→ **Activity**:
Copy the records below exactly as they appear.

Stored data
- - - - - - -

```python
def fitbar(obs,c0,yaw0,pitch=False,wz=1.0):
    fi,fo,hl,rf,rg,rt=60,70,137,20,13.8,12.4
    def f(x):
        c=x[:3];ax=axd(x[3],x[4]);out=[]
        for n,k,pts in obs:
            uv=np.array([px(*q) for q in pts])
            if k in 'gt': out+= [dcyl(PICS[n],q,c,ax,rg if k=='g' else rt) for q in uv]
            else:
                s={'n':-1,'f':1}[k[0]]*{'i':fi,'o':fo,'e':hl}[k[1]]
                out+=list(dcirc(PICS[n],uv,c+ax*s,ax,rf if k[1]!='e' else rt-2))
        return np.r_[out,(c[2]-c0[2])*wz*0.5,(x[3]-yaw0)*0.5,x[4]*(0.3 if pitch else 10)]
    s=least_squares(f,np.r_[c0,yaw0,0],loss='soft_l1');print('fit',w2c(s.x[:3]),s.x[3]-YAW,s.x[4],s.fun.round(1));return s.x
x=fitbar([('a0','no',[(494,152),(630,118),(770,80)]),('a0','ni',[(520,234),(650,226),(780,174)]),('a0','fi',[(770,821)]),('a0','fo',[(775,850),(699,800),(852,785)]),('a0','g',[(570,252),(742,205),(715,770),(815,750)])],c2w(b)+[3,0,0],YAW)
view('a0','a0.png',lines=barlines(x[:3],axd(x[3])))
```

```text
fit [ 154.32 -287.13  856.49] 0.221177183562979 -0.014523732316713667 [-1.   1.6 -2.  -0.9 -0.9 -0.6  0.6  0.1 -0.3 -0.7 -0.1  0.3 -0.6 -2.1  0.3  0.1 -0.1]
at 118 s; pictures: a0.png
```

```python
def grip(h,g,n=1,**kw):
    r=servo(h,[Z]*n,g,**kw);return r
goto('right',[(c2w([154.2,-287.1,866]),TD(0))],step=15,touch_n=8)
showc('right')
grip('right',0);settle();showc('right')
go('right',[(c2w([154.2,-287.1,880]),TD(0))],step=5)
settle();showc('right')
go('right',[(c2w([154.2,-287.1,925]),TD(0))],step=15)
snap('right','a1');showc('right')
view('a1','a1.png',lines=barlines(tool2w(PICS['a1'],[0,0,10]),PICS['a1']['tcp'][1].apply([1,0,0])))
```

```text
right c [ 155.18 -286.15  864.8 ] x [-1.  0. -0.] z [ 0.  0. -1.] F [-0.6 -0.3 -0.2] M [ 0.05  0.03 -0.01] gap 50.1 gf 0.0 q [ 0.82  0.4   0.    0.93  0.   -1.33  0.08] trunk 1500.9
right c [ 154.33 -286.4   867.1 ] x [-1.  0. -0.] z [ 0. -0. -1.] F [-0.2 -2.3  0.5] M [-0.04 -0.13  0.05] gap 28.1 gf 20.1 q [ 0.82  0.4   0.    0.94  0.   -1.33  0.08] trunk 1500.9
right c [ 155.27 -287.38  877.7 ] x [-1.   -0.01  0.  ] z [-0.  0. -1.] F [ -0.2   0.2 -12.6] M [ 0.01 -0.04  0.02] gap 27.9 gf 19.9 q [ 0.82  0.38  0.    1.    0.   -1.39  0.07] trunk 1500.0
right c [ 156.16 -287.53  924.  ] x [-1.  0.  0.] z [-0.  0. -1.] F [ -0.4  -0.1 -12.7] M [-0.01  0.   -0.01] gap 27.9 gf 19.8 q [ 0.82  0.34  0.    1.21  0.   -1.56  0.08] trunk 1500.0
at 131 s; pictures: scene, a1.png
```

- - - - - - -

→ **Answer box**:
```python
def fitbar(obs,c0,yaw0,pitch=False,wz=1.0):
    fi,fo,hl,rf,rg,rt=60,70,137,20,13.8,12.4
    def f(x):
        c=x[:3];ax=axd(x[3],x[4]);out=[]
        for n,k,pts in obs:
            uv=np.array([px(*q) for q in pts])
            if k in 'gt': out+= [dcyl(PICS[n],q,c,ax,rg if k=='g' else rt) for q in uv]
            else:
                s={'n':-1,'f':1}[k[0]]*{'i':fi,'o':fo,'e':hl}[k[1]]
                out+=list(dcirc(PICS[n],uv,c+ax*s,ax,rf if k[1]!='e' else rt-2))
        return np.r_[out,(c[2]-c0[2])*wz*0.5,(x[3]-yaw0)*0.5,x[4]*(0.3 if pitch else 10)]
    s=least_squares(f,np.r_[c0,yaw0,0],loss='soft_l1');print('fit',w2c(s.x[:3]),s.x[3]-YAW,s.x[4],s.fun.round(1));return s.x
x=fitbar([('a0','no',[(494,152),(630,118),(770,80)]),('a0','ni',[(520,234),(650,226),(780,174)]),('a0','fi',[(770,821)]),('a0','fo',[(775,850),(699,800),(852,785)]),('a0','g',[(570,252),(742,205),(715,770),(815,750)])],c2w(b)+[3,0,0],YAW)
view('a0','a0.png',lines=barlines(x[:3],axd(x[3])))
```

```text
fit [ 154.32 -287.13  856.49] 0.221177183562979 -0.014523732316713667 [-1.   1.6 -2.  -0.9 -0.9 -0.6  0.6  0.1 -0.3 -0.7 -0.1  0.3 -0.6 -2.1  0.3  0.1 -0.1]
at 118 s; pictures: a0.png
```

```python
def grip(h,g,n=1,**kw):
    r=servo(h,[Z]*n,g,**kw);return r
goto('right',[(c2w([154.2,-287.1,866]),TD(0))],step=15,touch_n=8)
showc('right')
grip('right',0);settle();showc('right')
go('right',[(c2w([154.2,-287.1,880]),TD(0))],step=5)
settle();showc('right')
go('right',[(c2w([154.2,-287.1,925]),TD(0))],step=15)
snap('right','a1');showc('right')
view('a1','a1.png',lines=barlines(tool2w(PICS['a1'],[0,0,10]),PICS['a1']['tcp'][1].apply([1,0,0])))
```

```text
right c [ 155.18 -286.15  864.8 ] x [-1.  0. -0.] z [ 0.  0. -1.] F [-0.6 -0.3 -0.2] M [ 0.05  0.03 -0.01] gap 50.1 gf 0.0 q [ 0.82  0.4   0.    0.93  0.   -1.33  0.08] trunk 1500.9
right c [ 154.33 -286.4   867.1 ] x [-1.  0. -0.] z [ 0. -0. -1.] F [-0.2 -2.3  0.5] M [-0.04 -0.13  0.05] gap 28.1 gf 20.1 q [ 0.82  0.4   0.    0.94  0.   -1.33  0.08] trunk 1500.9
right c [ 155.27 -287.38  877.7 ] x [-1.   -0.01  0.  ] z [-0.  0. -1.] F [ -0.2   0.2 -12.6] M [ 0.01 -0.04  0.02] gap 27.9 gf 19.9 q [ 0.82  0.38  0.    1.    0.   -1.39  0.07] trunk 1500.0
right c [ 156.16 -287.53  924.  ] x [-1.  0.  0.] z [-0.  0. -1.] F [ -0.4  -0.1 -12.7] M [-0.01  0.   -0.01] gap 27.9 gf 19.8 q [ 0.82  0.34  0.    1.21  0.   -1.56  0.08] trunk 1500.0
at 131 s; pictures: scene, a1.png
```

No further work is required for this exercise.